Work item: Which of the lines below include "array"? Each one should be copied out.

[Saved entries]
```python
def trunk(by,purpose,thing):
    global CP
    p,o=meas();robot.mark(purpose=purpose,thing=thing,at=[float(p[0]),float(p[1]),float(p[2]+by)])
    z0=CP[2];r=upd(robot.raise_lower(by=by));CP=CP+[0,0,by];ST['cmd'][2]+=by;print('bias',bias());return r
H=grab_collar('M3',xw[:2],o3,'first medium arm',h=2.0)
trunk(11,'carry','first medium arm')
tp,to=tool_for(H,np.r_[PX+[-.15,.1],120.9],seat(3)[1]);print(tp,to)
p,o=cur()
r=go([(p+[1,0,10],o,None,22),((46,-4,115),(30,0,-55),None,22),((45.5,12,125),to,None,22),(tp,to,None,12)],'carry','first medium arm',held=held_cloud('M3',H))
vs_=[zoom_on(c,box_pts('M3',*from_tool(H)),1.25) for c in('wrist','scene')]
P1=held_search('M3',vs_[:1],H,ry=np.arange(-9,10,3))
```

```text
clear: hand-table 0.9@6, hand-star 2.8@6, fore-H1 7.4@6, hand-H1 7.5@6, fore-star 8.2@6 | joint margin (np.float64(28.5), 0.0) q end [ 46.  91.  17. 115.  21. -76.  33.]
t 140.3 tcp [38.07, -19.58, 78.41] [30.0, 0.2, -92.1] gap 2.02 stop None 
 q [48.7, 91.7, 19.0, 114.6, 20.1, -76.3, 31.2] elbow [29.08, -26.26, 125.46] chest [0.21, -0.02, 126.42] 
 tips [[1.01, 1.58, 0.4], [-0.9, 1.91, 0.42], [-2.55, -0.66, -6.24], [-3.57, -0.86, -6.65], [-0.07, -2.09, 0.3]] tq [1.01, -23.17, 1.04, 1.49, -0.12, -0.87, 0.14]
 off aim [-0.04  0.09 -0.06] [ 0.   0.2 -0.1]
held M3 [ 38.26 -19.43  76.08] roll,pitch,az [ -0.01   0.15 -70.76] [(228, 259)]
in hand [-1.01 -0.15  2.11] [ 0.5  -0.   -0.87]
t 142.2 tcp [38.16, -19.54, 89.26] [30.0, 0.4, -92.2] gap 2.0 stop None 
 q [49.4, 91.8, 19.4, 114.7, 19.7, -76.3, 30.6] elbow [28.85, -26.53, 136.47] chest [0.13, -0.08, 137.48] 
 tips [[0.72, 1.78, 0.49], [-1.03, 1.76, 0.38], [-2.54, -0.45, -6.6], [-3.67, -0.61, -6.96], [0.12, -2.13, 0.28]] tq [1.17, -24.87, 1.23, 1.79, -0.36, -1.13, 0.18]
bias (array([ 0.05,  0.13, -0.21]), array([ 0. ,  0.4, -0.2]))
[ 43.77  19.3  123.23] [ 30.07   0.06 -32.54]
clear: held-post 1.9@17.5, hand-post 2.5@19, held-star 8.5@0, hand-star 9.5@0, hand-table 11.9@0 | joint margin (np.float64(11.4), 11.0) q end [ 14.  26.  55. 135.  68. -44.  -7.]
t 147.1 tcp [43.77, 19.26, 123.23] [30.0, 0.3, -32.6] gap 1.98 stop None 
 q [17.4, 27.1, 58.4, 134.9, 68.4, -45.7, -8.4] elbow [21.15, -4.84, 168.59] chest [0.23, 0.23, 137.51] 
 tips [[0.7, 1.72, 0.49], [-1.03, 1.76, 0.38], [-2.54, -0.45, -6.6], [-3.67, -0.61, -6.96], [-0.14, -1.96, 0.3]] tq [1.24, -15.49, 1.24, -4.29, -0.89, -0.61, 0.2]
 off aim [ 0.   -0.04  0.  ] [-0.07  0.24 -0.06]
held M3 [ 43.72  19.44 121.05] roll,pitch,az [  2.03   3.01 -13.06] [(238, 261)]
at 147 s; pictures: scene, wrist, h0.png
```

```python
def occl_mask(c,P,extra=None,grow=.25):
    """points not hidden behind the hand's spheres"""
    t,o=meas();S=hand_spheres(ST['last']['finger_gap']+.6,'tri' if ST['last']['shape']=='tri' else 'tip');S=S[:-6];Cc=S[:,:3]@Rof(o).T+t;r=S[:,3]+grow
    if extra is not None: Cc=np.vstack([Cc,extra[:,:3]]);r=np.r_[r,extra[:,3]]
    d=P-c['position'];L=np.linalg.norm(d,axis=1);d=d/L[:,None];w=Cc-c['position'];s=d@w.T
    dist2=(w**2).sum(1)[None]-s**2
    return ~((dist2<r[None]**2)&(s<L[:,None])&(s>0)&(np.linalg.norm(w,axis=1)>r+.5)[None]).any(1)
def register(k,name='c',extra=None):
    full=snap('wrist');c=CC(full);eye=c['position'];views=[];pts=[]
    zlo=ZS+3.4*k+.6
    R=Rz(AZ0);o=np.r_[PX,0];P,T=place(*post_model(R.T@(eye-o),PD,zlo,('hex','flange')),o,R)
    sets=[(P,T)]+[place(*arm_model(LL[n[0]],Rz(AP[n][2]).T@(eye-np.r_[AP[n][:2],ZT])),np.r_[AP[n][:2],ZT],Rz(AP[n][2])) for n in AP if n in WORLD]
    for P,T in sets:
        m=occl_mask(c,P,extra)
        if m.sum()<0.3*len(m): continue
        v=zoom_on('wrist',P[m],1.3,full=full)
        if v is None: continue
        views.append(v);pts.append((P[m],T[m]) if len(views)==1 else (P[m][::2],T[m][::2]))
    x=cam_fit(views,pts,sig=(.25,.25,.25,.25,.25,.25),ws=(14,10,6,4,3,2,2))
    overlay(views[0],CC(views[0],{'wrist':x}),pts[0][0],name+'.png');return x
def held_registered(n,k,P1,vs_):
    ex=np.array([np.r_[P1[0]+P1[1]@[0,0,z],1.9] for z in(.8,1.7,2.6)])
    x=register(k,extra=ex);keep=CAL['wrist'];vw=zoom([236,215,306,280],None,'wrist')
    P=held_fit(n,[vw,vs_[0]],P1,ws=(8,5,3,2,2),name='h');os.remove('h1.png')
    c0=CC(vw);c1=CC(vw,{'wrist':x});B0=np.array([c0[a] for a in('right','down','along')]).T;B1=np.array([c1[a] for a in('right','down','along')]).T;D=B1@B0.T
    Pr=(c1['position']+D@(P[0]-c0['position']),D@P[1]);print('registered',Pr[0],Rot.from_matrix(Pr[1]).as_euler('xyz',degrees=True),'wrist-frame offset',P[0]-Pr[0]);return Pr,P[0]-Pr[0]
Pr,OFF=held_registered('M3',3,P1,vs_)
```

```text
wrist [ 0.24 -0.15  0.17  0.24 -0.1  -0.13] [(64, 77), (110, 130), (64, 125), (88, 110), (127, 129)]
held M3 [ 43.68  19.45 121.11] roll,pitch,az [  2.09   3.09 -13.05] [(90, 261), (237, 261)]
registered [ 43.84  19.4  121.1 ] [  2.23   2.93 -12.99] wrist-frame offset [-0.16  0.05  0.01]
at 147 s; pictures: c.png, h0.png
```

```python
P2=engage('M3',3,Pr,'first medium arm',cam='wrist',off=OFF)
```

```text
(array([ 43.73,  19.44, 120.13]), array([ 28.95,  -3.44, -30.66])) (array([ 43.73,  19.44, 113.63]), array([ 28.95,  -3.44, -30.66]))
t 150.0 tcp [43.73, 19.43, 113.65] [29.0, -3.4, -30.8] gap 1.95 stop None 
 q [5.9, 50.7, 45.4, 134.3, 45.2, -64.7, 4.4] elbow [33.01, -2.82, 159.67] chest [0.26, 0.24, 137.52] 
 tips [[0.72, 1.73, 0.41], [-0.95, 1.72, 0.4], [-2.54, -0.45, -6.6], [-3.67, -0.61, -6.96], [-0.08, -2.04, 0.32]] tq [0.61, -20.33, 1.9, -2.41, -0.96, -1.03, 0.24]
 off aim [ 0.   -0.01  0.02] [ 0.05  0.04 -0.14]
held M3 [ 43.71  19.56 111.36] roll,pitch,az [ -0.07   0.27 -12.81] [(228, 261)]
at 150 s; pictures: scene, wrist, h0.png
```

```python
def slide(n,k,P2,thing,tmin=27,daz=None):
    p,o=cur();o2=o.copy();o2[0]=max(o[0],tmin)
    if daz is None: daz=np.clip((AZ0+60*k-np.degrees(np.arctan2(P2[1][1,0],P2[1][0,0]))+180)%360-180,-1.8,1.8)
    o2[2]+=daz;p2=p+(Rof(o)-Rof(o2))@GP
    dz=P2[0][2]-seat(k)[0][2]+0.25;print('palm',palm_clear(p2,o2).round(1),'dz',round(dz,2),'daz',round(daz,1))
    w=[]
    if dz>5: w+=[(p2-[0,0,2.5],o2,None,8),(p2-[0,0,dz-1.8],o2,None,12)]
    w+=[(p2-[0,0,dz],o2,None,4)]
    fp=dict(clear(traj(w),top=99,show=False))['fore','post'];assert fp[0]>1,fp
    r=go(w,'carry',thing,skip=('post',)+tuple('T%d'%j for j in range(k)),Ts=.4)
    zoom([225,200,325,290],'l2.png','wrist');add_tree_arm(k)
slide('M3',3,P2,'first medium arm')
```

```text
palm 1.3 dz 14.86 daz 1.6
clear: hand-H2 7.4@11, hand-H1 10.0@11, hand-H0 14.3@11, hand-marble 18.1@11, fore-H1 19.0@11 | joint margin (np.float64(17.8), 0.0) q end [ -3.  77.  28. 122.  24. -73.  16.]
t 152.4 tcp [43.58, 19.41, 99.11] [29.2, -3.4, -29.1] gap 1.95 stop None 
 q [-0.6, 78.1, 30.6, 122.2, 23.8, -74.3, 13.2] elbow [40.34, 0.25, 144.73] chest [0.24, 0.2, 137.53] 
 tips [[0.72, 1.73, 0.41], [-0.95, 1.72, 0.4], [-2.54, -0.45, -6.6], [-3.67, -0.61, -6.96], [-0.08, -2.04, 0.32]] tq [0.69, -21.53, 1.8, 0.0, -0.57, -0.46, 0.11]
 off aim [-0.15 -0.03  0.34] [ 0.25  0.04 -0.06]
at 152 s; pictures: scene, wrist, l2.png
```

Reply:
bias (array([ 0.05,  0.13, -0.21]), array([ 0. ,  0.4, -0.2]))
    ex=np.array([np.r_[P1[0]+P1[1]@[0,0,z],1.9] for z in(.8,1.7,2.6)])
    c0=CC(vw);c1=CC(vw,{'wrist':x});B0=np.array([c0[a] for a in('right','down','along')]).T;B1=np.array([c1[a] for a in('right','down','along')]).T;D=B1@B0.T
(array([ 43.73,  19.44, 120.13]), array([ 28.95,  -3.44, -30.66])) (array([ 43.73,  19.44, 113.63]), array([ 28.95,  -3.44, -30.66]))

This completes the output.